Порция с трудом оторвала взгляд от Хита и перевела его на викария. Толстые губы священника сложились в снисходительно-брезгливую усмешку.
– Но вопросы
Порция вновь посмотрела на Хита, чтобы увидеть, как он воспринял эти слова.
– В руках Господа? – с угрожающей интонацией переспросил Хит, и на скулах его заиграли желваки. – Я не стану оставлять последнее слово за Господом, сэр, – произнес Хит с расстановкой. Его тон и интонации добавляли убедительности его словам. – Насколько я помню, Господь не вмешался, когда мой младший брат кричал в своей колыбели. Все два года своей жизни он мучился непрерывно – все два года крики его оглашали этот дом.
Порция сжала руки в кулаки, борясь с желанием дотянуться до Хита, положить ладонь на сведенное от напряжения плечо, успокоить, утешить. Но она знала, что он не примет от нее этот жест сочувствия. Ей он откажет. Откажется от нее.
Все тем же непререкаемым требовательным тоном он спросил:
– Вы знаете, каково это, когда, слыша крики ребенка, вы ночь за ночью не можете заснуть? Вы знаете, каково это – видеть, как сукровица сочится из ран, которые расчесывают эти маленькие ручки, и вы ничего не можете сделать, чтобы облегчить его страдания?
Горло Порции сжал спазм, не давая ей зарыдать в голос. Таковы, значит, побочные симптомы порфирии? Это предстоит пережить и самому Хиту? При этой мысли сердце ее сжалось от горя, а к горлу подступил ком.
– Я видел работу Господа, мистер Хатли, – продолжил Хит, теперь уже тихо и сдержанно. – И я более не стану вручать в руки Господа свою судьбу или судьбу моей семьи. Я сам сделаю для этого, все, что в моих силах.
Круглое лицо викария залила краска.
– Ну что же, хорошо. Могу я тогда предложить вам задуматься о судьбе юной леди?
Хит взглянул на нее. Она стойко выдержала его пристрастный взгляд. Она была совершенно уверена, что ему сейчас совсем не хотелось о ней думать. Холодный взгляд его скользил по ней так, словно она была ему совсем чужой, словно не ее он ласкал всю ночь.
– Хит, – прошептала она, отчаянно желая дотянуться до него, хоть одним глазком увидеть того мужчину, какого она видела в нем накануне ночью. Мужчину, которого она приняла в себя и телом, и сердцем. Она не хотела расставаться с ним при таких вот обстоятельствах, когда между ними встала горечь непонимания. Она не хотела, чтобы прошлая ночь стала для нее позорным воспоминанием.
– Хит, – повторила она, и голос ее немного охрип от нахлынувших эмоций, – посмотри на меня. Не может быть, чтобы ты поверил, что я… – Она замолчала и проглотила душивший ее ком.
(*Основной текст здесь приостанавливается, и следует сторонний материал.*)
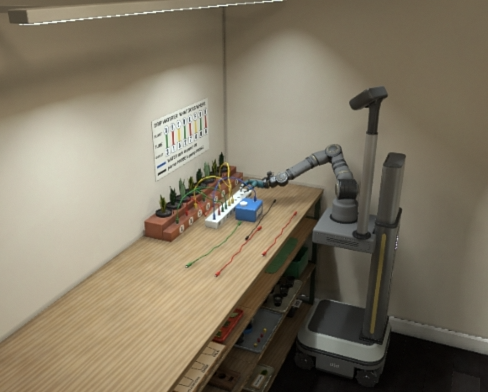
В глазах его мелькнуло нечто, что подозрительно напоминало чувство вины. Она знала, что он, как и она, думал о той ночи, которую они провели вдвоем. Он помнил и сожалел. Для него эта ночь уже стала ночью его позора. Будь он проклят.
Как он посмел осквернить то, что было между ними?! Как он мог опорочить память об этом сожалением?! Словно в той ночи было что-то, что он хотел бы напрочь стереть из памяти.